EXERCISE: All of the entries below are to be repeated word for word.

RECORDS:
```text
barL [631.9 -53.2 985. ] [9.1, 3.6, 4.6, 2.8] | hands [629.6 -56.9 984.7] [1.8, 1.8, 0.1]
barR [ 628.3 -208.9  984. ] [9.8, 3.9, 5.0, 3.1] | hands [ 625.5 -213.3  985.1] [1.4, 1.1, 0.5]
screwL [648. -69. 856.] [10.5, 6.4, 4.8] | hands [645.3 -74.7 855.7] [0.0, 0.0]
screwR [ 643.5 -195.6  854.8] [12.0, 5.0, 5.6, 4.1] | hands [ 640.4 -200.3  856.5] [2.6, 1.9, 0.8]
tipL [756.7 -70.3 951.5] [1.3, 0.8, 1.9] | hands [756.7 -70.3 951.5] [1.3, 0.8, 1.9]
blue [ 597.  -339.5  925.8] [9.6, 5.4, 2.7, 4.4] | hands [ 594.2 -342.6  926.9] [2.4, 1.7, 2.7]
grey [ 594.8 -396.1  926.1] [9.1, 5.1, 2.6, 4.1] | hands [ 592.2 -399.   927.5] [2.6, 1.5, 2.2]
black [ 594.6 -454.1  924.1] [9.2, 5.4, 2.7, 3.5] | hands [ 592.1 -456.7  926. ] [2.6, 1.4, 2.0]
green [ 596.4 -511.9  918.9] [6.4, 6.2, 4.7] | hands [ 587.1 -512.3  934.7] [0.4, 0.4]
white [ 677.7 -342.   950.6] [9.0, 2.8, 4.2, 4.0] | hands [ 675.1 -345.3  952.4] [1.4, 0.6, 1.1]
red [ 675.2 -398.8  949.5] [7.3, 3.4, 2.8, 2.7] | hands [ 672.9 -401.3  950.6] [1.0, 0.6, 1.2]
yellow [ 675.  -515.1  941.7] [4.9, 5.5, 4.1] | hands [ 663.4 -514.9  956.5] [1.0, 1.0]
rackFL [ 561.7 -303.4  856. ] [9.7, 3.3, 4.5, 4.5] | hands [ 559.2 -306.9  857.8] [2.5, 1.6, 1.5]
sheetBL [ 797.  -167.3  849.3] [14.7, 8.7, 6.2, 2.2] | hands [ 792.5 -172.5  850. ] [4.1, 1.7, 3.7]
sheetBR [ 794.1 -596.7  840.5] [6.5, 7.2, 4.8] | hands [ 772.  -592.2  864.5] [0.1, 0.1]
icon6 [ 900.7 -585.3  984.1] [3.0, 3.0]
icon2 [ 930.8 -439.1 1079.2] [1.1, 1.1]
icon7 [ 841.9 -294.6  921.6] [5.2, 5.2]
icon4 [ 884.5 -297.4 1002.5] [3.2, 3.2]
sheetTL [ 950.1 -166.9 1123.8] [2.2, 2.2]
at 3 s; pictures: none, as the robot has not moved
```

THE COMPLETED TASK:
```text
barL [631.9 -53.2 985. ] [9.1, 3.6, 4.6, 2.8] | hands [629.6 -56.9 984.7] [1.8, 1.8, 0.1]
barR [ 628.3 -208.9  984. ] [9.8, 3.9, 5.0, 3.1] | hands [ 625.5 -213.3  985.1] [1.4, 1.1, 0.5]
screwL [648. -69. 856.] [10.5, 6.4, 4.8] | hands [645.3 -74.7 855.7] [0.0, 0.0]
screwR [ 643.5 -195.6  854.8] [12.0, 5.0, 5.6, 4.1] | hands [ 640.4 -200.3  856.5] [2.6, 1.9, 0.8]
tipL [756.7 -70.3 951.5] [1.3, 0.8, 1.9] | hands [756.7 -70.3 951.5] [1.3, 0.8, 1.9]
blue [ 597.  -339.5  925.8] [9.6, 5.4, 2.7, 4.4] | hands [ 594.2 -342.6  926.9] [2.4, 1.7, 2.7]
grey [ 594.8 -396.1  926.1] [9.1, 5.1, 2.6, 4.1] | hands [ 592.2 -399.   927.5] [2.6, 1.5, 2.2]
black [ 594.6 -454.1  924.1] [9.2, 5.4, 2.7, 3.5] | hands [ 592.1 -456.7  926. ] [2.6, 1.4, 2.0]
green [ 596.4 -511.9  918.9] [6.4, 6.2, 4.7] | hands [ 587.1 -512.3  934.7] [0.4, 0.4]
white [ 677.7 -342.   950.6] [9.0, 2.8, 4.2, 4.0] | hands [ 675.1 -345.3  952.4] [1.4, 0.6, 1.1]
red [ 675.2 -398.8  949.5] [7.3, 3.4, 2.8, 2.7] | hands [ 672.9 -401.3  950.6] [1.0, 0.6, 1.2]
yellow [ 675.  -515.1  941.7] [4.9, 5.5, 4.1] | hands [ 663.4 -514.9  956.5] [1.0, 1.0]
rackFL [ 561.7 -303.4  856. ] [9.7, 3.3, 4.5, 4.5] | hands [ 559.2 -306.9  857.8] [2.5, 1.6, 1.5]
sheetBL [ 797.  -167.3  849.3] [14.7, 8.7, 6.2, 2.2] | hands [ 792.5 -172.5  850. ] [4.1, 1.7, 3.7]
sheetBR [ 794.1 -596.7  840.5] [6.5, 7.2, 4.8] | hands [ 772.  -592.2  864.5] [0.1, 0.1]
icon6 [ 900.7 -585.3  984.1] [3.0, 3.0]
icon2 [ 930.8 -439.1 1079.2] [1.1, 1.1]
icon7 [ 841.9 -294.6  921.6] [5.2, 5.2]
icon4 [ 884.5 -297.4 1002.5] [3.2, 3.2]
sheetTL [ 950.1 -166.9 1123.8] [2.2, 2.2]
at 3 s; pictures: none, as the robot has not moved
```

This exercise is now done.